NHK大河ドラマ「豊臣兄弟!」。やがて天下を手中に収める藤吉郎(池松壮亮)と小一郎(仲野太賀)の姿を描く物語は、金ヶ崎の退き口(第14回)から姉川の戦いへ(第15回)と、順当に物語が進んでいる。歴史の流れは変わらないので、そこでどう人物を解釈して描くかが、大河ドラマの醍醐味である。

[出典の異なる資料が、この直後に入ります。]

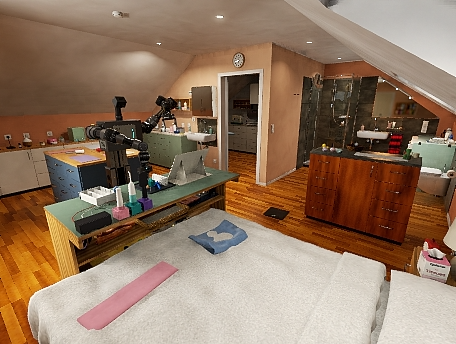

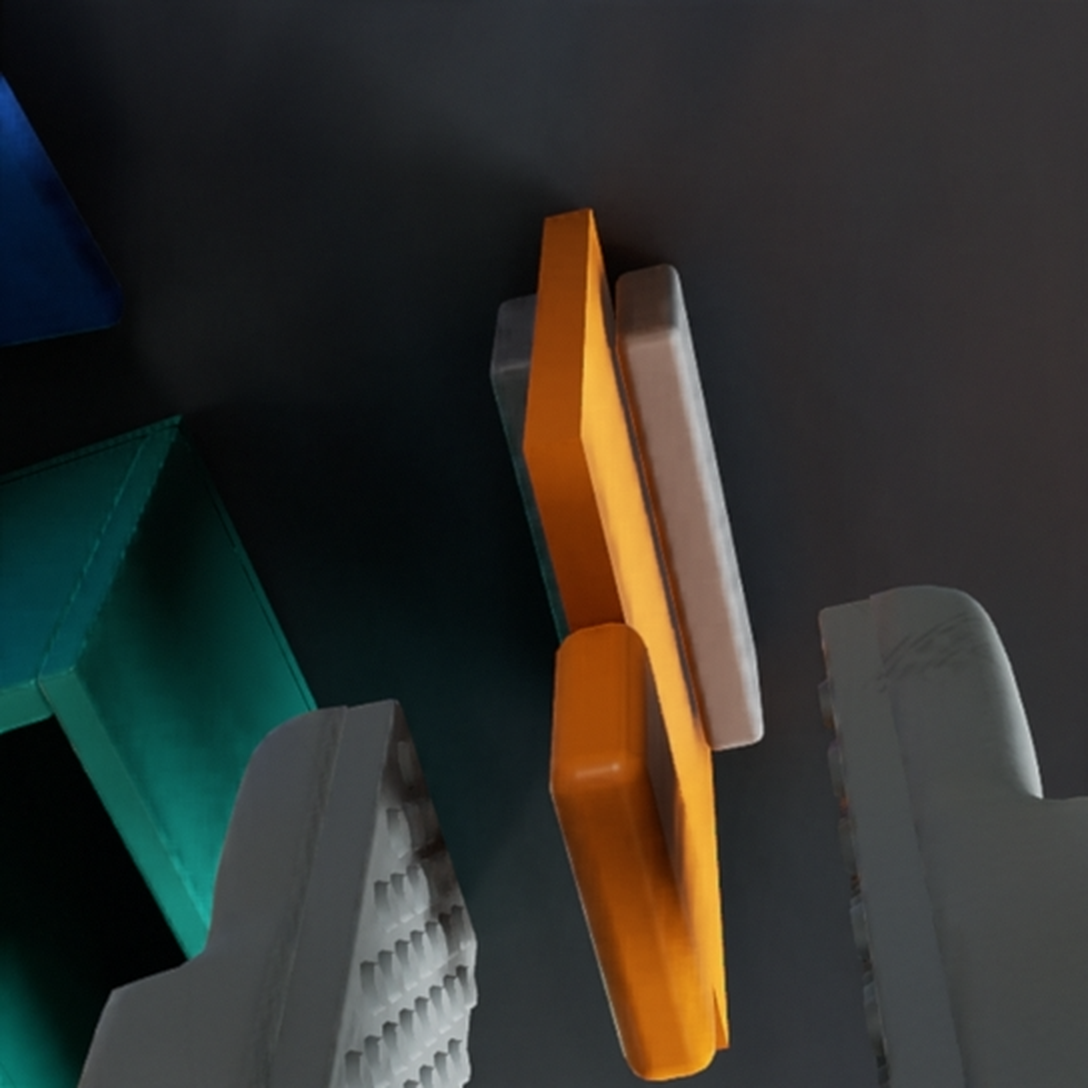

そんな中「また出た!」と思ったのが小豆の袋。信長(小栗旬)の妹・お市(宮﨑あおい)が両端を縛った小豆袋を密書と共に送り「袋の鼠ですよ(逃げ道はありませんよ)」と、浅井長政(中島歩)の裏切りによる危機を知らせた、という逸話である。

兄妹愛と夫婦愛の中で揺れる、お市を描く絶好のエピソードだが、もちろん創作である。

これの出典は『朝倉家記』。これは天正年間に成立した『朝倉始末記』の異本とされるもの。『朝倉始末記』は朝倉氏の興亡を記した軍記物語で、朝倉氏の旧臣によって執筆されたと考えられている。ようは、お市に会ったこともない作者が想像で書いたもの。しかも、この本、朝倉氏の旧臣の視点で描かれているわけで、書いた動機は明らかだ。

「信長の妹でさえ、朝倉の味方をしてくれた。それほど我々は正しかった」という、敗者の自己正当化である。現代でいえば、新興企業に買収されて潰された老舗企業の元社員がnoteに書く「あの頃うちの会社は本当に良かった」記事と、構造としてはまったく同じだ。